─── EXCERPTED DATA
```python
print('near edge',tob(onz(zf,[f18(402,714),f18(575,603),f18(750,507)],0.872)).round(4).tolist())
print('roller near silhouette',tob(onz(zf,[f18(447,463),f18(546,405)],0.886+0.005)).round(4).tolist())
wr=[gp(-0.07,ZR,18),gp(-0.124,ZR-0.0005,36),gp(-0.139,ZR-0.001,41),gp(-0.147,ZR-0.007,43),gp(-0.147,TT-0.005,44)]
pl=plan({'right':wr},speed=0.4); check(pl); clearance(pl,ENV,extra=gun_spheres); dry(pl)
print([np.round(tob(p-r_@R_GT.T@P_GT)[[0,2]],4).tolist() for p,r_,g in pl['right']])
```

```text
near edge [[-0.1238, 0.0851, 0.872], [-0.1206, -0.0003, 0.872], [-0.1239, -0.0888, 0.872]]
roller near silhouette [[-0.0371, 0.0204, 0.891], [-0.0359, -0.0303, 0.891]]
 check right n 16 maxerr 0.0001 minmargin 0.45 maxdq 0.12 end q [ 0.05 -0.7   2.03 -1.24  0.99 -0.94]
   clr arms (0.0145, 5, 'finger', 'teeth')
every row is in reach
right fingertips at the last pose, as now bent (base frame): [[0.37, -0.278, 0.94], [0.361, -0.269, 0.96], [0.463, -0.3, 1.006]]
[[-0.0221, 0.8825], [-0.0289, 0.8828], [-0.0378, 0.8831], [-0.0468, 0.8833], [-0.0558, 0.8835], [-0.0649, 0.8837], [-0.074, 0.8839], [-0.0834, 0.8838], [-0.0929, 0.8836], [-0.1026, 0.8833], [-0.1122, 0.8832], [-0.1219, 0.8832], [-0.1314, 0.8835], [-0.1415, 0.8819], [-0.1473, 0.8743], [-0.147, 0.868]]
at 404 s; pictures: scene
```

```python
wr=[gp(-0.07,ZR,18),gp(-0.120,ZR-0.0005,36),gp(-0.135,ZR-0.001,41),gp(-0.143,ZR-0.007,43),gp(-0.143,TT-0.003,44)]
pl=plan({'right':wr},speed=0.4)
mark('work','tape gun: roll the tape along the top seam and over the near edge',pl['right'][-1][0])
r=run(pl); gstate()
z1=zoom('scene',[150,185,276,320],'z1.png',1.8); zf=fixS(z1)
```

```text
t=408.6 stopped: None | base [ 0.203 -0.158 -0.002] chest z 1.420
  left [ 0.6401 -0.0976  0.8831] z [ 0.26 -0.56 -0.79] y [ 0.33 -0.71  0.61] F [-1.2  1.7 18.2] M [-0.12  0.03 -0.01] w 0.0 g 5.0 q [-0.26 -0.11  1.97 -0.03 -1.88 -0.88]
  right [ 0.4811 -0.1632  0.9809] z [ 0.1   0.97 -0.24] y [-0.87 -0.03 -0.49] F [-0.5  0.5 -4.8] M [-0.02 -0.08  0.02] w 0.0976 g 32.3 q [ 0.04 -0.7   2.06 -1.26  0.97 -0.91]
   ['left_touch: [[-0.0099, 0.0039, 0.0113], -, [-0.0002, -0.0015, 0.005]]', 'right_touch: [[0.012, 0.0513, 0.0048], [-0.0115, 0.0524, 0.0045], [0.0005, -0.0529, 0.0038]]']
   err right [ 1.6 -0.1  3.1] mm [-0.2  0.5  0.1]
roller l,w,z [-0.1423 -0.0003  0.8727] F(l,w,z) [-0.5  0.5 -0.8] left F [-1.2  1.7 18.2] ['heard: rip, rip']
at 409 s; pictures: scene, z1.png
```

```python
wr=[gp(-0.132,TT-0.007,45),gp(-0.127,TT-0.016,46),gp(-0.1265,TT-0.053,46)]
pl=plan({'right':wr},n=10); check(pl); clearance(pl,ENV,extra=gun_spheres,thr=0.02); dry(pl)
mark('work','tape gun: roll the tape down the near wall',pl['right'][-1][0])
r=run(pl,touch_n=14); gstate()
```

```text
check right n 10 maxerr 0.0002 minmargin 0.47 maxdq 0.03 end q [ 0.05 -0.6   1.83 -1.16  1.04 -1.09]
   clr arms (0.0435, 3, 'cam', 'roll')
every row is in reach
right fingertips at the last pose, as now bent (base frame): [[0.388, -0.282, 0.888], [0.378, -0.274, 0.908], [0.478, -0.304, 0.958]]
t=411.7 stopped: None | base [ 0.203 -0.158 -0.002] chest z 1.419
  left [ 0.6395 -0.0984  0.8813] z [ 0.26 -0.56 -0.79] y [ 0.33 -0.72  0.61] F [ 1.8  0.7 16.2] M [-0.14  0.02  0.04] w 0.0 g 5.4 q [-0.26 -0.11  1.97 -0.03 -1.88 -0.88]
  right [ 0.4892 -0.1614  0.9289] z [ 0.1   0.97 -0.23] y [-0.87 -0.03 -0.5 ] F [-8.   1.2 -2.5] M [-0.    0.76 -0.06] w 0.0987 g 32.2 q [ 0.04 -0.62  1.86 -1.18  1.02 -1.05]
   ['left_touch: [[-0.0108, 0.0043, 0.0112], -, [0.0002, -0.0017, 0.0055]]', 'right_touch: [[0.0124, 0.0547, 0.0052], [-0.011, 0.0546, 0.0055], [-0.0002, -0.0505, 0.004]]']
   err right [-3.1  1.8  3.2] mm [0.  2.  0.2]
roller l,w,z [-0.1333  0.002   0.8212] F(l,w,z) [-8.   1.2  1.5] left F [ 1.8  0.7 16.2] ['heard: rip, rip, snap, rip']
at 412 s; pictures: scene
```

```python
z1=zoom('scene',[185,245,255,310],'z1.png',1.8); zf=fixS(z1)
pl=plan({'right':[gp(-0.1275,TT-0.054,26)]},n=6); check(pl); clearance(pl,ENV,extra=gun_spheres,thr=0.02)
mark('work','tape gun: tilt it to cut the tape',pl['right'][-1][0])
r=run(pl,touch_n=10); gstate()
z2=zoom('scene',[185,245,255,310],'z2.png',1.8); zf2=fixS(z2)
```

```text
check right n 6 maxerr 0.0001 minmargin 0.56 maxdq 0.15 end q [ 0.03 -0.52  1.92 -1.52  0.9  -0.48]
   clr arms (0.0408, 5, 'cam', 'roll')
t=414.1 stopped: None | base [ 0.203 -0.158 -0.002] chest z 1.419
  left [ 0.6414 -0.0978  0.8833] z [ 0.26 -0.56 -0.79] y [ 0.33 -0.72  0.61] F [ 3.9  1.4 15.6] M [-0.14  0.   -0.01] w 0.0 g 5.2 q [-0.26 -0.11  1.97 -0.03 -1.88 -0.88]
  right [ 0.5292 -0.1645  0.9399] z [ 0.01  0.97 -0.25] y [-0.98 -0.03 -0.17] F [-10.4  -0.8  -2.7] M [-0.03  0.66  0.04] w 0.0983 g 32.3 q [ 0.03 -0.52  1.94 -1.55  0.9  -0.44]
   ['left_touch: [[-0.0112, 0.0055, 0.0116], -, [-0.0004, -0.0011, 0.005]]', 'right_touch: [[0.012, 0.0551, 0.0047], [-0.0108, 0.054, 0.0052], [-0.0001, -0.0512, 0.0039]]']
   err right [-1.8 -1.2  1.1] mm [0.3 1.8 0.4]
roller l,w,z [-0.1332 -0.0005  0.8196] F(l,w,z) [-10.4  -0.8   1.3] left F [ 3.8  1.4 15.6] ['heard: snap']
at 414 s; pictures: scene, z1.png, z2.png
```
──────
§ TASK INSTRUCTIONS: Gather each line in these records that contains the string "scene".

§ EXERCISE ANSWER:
at 404 s; pictures: scene
z1=zoom('scene',[150,185,276,320],'z1.png',1.8); zf=fixS(z1)
at 409 s; pictures: scene, z1.png
at 412 s; pictures: scene
z1=zoom('scene',[185,245,255,310],'z1.png',1.8); zf=fixS(z1)
z2=zoom('scene',[185,245,255,310],'z2.png',1.8); zf2=fixS(z2)
at 414 s; pictures: scene, z1.png, z2.png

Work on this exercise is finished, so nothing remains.